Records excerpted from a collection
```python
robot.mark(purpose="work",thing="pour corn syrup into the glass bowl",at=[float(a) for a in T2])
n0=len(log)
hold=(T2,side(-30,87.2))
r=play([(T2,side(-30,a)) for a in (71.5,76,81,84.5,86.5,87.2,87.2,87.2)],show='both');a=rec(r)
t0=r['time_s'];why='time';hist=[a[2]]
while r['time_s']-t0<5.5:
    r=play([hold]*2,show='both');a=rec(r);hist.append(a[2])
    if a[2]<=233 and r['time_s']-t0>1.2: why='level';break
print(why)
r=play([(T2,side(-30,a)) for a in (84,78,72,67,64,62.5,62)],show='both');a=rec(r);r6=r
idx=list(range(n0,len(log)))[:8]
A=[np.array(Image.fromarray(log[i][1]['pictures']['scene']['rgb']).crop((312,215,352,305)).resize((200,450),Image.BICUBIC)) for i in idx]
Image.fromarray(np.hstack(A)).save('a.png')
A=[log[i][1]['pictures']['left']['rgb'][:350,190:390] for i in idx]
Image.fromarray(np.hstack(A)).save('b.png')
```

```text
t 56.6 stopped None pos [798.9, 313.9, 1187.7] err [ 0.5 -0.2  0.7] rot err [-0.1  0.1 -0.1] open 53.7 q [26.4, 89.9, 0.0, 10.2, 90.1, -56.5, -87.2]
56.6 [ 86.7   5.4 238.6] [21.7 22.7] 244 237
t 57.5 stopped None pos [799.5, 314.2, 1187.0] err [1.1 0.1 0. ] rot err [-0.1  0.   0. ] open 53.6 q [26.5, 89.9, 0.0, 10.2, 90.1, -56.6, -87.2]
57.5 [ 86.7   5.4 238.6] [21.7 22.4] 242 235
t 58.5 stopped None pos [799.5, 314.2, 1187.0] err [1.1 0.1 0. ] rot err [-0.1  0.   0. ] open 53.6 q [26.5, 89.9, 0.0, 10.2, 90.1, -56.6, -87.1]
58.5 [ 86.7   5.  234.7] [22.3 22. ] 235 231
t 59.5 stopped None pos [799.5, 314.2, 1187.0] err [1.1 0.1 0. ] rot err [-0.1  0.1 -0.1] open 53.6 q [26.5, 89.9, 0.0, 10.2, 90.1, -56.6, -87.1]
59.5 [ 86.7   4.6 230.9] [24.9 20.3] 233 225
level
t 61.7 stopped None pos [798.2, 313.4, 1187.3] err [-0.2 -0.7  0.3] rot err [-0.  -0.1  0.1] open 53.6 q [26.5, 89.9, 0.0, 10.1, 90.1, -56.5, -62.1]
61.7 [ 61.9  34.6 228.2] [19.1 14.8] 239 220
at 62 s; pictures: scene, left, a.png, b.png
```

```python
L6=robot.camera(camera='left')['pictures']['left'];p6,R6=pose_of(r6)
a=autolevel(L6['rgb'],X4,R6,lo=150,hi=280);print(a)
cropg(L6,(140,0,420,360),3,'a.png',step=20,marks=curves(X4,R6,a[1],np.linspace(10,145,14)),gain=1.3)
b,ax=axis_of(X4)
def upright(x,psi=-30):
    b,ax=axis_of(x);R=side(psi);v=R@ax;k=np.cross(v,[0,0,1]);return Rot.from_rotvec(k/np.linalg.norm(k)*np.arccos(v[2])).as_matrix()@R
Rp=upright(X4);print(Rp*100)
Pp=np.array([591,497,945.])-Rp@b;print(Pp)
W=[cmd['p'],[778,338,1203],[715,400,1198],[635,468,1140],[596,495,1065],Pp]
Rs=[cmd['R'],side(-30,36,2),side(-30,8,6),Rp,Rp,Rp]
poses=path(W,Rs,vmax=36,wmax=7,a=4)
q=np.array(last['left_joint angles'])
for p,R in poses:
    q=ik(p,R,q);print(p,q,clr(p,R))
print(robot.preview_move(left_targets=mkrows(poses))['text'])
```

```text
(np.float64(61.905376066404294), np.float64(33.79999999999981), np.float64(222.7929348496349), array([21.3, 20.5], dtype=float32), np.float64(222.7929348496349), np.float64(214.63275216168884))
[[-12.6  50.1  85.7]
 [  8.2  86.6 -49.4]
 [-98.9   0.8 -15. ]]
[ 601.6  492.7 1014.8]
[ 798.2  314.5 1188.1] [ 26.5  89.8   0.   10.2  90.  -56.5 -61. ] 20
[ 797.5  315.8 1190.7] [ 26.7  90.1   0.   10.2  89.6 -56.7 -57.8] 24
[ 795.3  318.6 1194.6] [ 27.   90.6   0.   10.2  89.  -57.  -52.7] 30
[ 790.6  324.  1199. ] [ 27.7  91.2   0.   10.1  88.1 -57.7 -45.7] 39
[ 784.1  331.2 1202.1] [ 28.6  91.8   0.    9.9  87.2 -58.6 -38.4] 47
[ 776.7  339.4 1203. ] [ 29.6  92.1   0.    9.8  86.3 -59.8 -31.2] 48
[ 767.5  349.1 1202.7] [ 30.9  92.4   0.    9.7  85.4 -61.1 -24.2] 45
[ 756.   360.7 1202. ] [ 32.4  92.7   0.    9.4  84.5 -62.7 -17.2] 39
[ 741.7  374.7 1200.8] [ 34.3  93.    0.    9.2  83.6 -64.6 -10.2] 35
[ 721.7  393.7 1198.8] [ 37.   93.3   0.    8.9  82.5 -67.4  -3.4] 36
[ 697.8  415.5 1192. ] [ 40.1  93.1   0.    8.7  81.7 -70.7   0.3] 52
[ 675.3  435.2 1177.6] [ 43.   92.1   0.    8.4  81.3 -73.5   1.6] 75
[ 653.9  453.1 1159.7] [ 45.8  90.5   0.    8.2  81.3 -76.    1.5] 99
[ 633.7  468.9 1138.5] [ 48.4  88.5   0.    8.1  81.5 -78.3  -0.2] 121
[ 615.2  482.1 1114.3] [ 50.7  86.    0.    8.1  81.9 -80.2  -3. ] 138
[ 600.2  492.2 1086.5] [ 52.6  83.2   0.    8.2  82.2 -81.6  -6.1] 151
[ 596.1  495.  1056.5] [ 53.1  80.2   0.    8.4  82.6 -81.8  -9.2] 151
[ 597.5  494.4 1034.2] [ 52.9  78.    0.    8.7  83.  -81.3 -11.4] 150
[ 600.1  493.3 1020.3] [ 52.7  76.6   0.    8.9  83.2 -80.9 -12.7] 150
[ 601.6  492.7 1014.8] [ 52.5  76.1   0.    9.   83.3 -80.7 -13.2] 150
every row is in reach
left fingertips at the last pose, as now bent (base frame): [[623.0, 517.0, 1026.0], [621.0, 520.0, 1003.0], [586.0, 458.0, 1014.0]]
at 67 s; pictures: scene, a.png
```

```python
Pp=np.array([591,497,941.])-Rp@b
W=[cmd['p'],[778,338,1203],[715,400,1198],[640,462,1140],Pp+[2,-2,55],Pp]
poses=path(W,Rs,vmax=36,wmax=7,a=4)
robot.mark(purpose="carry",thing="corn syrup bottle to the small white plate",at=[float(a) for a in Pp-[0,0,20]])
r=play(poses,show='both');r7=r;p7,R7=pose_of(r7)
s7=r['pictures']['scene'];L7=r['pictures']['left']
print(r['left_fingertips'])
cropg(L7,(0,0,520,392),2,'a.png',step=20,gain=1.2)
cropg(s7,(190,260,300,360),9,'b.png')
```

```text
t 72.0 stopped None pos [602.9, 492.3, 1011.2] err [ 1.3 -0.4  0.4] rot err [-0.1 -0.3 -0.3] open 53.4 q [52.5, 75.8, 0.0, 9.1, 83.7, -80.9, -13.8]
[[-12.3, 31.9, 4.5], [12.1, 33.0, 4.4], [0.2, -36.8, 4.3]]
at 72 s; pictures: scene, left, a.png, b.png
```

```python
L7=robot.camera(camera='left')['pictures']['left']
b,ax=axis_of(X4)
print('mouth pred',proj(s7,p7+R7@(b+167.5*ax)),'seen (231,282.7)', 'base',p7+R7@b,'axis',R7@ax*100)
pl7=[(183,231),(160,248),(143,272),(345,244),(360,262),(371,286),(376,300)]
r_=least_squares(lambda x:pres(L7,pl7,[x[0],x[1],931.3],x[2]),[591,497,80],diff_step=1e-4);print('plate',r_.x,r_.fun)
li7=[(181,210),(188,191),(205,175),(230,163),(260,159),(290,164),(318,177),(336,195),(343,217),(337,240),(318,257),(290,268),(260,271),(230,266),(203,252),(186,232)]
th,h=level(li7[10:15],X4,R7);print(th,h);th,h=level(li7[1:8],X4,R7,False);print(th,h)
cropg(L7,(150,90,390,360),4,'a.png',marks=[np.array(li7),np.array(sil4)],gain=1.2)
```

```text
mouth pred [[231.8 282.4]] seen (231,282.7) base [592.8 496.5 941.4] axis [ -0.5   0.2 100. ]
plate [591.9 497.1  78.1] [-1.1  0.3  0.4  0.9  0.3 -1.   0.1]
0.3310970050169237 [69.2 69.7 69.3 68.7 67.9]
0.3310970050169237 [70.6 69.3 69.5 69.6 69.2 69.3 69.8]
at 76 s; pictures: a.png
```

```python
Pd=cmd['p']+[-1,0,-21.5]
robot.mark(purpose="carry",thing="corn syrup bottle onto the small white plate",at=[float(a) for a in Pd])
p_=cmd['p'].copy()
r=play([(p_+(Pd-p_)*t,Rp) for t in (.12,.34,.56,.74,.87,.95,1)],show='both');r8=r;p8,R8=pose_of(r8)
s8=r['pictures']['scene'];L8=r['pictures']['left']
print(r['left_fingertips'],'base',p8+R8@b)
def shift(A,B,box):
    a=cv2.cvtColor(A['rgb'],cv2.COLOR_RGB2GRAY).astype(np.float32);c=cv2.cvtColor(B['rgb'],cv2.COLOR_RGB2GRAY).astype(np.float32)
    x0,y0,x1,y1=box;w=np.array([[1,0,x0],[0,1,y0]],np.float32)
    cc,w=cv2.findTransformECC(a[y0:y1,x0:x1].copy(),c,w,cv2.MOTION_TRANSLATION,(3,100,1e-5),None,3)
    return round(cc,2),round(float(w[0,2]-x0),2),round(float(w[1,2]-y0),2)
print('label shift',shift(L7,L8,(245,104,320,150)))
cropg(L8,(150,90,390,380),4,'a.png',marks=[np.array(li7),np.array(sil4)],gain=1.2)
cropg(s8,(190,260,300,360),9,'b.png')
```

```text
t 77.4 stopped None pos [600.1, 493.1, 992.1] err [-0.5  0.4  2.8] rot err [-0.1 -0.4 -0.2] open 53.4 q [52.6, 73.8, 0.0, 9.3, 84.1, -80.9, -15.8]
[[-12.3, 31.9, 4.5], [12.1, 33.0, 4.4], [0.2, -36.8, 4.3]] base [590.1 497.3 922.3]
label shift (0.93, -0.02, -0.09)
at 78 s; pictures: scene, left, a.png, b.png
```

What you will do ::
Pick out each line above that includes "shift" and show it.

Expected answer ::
def shift(A,B,box):
print('label shift',shift(L7,L8,(245,104,320,150)))
label shift (0.93, -0.02, -0.09)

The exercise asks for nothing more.